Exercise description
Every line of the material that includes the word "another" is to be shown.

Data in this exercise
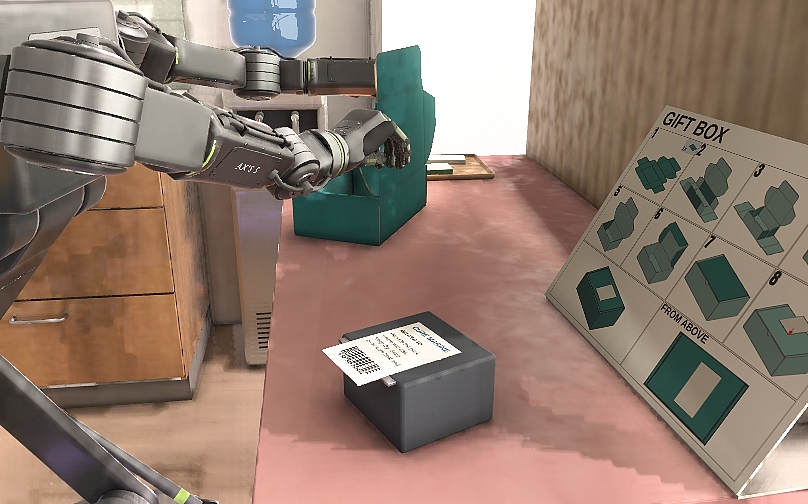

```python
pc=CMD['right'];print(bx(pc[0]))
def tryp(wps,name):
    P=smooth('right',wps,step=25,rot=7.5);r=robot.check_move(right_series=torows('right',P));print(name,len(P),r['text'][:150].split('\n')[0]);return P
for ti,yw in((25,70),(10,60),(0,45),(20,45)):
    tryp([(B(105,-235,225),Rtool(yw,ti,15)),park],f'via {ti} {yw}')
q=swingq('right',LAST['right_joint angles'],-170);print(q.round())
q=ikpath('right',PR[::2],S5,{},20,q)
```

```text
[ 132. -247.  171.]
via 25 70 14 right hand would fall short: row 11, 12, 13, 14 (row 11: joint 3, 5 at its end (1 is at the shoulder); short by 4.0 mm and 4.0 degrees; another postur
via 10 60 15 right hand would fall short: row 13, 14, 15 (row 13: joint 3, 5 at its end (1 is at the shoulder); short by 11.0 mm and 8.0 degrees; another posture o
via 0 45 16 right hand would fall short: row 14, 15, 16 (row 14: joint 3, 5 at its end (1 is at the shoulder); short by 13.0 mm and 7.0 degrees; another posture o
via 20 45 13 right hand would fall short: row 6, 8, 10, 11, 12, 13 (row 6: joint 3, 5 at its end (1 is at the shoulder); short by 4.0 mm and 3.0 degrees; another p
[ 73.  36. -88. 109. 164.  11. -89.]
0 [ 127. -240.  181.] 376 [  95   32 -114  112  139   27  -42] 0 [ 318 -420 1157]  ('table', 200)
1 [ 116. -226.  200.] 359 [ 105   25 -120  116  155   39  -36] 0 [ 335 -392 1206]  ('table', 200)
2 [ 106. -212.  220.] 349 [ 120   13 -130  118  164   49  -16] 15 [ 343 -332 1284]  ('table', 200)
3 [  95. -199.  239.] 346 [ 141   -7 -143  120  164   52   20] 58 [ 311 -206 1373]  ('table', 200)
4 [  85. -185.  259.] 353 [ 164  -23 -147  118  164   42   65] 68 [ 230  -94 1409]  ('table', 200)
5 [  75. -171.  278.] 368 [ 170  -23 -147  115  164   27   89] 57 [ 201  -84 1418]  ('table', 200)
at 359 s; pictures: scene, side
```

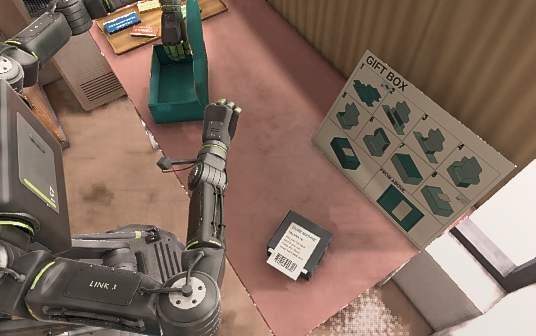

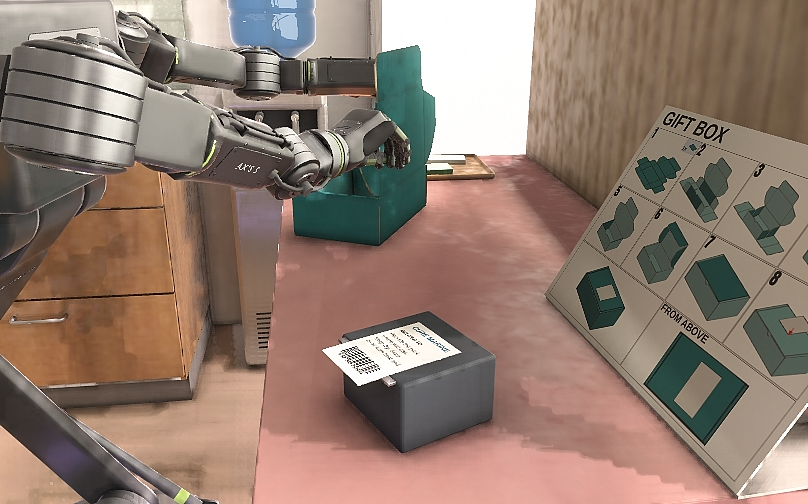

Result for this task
via 25 70 14 right hand would fall short: row 11, 12, 13, 14 (row 11: joint 3, 5 at its end (1 is at the shoulder); short by 4.0 mm and 4.0 degrees; another postur
via 10 60 15 right hand would fall short: row 13, 14, 15 (row 13: joint 3, 5 at its end (1 is at the shoulder); short by 11.0 mm and 8.0 degrees; another posture o
via 0 45 16 right hand would fall short: row 14, 15, 16 (row 14: joint 3, 5 at its end (1 is at the shoulder); short by 13.0 mm and 7.0 degrees; another posture o
via 20 45 13 right hand would fall short: row 6, 8, 10, 11, 12, 13 (row 6: joint 3, 5 at its end (1 is at the shoulder); short by 4.0 mm and 3.0 degrees; another p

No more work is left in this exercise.